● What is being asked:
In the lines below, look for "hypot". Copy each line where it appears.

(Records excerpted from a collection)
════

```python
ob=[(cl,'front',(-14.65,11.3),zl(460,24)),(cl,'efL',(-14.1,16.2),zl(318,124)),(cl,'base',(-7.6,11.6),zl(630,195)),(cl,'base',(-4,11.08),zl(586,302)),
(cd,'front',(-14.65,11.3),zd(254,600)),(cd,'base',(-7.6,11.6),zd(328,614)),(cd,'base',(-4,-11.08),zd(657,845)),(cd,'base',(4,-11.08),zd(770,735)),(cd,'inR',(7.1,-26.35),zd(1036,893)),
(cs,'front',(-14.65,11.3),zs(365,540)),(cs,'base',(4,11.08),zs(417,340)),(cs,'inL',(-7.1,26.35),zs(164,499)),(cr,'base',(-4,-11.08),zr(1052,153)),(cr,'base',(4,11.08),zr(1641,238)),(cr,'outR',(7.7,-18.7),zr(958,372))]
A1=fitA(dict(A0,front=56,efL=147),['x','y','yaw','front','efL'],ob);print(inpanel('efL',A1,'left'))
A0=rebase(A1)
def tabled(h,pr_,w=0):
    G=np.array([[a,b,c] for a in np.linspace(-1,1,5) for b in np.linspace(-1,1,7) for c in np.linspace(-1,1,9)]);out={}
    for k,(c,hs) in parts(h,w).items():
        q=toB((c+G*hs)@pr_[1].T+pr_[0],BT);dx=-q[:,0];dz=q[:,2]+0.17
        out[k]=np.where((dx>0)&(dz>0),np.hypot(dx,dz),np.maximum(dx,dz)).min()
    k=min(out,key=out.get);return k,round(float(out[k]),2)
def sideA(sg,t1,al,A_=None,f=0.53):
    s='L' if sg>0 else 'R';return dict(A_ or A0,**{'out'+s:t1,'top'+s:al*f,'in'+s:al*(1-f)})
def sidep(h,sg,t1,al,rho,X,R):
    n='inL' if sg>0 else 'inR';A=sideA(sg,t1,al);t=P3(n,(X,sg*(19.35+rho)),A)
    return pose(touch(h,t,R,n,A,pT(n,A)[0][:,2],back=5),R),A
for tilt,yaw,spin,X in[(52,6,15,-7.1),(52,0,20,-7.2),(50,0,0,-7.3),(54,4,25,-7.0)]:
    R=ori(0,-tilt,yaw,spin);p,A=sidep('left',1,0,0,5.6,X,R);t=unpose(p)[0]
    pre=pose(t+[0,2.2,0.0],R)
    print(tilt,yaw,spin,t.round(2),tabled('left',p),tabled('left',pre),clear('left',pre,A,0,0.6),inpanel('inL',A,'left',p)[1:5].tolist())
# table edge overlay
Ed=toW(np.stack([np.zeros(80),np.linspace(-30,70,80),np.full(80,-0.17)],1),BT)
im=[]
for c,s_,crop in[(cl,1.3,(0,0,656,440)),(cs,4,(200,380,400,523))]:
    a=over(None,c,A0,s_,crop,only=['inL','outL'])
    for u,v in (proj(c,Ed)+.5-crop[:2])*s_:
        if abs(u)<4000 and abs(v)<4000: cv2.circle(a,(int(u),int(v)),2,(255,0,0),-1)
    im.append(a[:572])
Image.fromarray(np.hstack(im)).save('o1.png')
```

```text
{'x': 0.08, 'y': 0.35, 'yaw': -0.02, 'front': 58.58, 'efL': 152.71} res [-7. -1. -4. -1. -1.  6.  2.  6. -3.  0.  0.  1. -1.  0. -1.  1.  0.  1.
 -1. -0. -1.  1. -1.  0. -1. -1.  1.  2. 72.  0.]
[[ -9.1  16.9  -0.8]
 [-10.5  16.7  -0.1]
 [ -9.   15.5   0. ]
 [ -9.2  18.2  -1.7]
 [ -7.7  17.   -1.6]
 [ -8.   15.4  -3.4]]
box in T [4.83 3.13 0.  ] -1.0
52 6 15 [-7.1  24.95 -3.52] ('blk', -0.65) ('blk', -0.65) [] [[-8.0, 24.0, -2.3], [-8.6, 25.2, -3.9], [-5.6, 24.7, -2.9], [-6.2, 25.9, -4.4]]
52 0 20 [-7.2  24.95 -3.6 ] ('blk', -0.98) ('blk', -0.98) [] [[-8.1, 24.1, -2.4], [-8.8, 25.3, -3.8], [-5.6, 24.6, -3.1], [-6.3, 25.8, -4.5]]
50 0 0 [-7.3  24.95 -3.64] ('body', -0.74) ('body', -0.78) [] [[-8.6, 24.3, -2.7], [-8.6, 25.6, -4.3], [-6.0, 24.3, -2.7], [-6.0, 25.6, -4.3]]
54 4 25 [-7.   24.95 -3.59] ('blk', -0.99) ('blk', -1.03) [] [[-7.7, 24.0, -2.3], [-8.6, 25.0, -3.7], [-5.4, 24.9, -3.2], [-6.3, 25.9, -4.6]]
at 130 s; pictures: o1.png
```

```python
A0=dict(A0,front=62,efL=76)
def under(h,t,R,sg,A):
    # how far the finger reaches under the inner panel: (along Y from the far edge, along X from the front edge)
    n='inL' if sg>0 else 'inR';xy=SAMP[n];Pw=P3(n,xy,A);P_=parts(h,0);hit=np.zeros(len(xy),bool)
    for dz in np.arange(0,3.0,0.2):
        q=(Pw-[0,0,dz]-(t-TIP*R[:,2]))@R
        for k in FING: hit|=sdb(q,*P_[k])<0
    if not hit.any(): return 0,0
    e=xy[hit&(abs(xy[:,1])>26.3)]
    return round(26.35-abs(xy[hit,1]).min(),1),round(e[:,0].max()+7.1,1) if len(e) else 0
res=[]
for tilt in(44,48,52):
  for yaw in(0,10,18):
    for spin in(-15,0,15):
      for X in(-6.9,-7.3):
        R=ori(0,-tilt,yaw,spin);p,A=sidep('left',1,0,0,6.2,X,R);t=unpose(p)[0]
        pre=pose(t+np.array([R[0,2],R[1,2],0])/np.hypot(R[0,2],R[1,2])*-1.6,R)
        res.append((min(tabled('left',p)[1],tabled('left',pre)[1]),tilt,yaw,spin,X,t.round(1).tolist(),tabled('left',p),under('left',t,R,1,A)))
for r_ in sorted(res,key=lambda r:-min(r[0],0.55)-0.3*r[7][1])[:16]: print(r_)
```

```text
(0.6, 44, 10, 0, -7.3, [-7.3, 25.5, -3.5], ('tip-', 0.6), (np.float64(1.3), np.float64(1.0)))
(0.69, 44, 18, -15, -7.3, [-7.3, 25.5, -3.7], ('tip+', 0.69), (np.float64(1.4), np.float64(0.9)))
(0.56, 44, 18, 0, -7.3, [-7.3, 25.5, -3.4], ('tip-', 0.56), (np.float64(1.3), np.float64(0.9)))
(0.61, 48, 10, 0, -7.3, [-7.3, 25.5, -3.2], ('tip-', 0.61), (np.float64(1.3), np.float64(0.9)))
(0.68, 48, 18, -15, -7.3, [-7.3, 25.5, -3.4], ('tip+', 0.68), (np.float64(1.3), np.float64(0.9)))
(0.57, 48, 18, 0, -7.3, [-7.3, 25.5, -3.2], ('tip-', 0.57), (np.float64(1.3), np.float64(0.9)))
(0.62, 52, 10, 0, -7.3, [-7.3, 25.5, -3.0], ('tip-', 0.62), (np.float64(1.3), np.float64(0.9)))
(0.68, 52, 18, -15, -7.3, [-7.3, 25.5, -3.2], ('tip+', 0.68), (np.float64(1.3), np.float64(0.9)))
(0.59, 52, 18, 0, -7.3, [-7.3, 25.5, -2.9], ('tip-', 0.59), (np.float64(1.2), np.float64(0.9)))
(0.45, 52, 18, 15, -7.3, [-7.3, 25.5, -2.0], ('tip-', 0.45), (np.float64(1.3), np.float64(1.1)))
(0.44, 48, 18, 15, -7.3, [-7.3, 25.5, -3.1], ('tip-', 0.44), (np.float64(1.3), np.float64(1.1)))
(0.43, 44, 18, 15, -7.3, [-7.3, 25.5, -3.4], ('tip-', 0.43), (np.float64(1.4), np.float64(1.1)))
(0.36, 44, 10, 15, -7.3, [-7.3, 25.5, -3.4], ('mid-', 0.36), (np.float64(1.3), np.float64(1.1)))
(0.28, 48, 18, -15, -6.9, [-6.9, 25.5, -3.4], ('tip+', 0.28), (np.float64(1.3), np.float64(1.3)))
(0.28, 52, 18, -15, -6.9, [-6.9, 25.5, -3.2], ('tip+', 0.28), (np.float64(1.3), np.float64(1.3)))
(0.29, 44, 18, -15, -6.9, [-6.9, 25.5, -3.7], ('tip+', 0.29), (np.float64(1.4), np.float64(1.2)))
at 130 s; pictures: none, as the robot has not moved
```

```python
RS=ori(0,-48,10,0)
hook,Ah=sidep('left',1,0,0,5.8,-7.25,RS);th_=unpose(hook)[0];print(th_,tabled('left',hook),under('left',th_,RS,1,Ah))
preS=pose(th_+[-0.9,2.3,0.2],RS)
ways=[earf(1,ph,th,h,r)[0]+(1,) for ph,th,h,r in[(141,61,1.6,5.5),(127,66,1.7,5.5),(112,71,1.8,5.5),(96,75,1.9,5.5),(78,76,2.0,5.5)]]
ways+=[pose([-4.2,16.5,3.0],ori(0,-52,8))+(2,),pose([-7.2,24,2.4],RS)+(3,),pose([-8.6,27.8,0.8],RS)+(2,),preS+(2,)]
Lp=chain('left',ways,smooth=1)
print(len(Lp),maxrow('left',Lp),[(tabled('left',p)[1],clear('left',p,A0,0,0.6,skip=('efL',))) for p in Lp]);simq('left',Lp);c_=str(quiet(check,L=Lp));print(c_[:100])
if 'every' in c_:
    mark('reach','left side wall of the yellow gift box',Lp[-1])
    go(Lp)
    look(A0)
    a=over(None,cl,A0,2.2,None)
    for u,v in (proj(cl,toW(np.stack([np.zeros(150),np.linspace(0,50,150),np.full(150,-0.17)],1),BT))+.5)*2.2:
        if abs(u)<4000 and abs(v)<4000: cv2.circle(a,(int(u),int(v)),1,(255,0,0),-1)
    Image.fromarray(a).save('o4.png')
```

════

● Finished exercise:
        out[k]=np.where((dx>0)&(dz>0),np.hypot(dx,dz),np.maximum(dx,dz)).min()
        pre=pose(t+np.array([R[0,2],R[1,2],0])/np.hypot(R[0,2],R[1,2])*-1.6,R)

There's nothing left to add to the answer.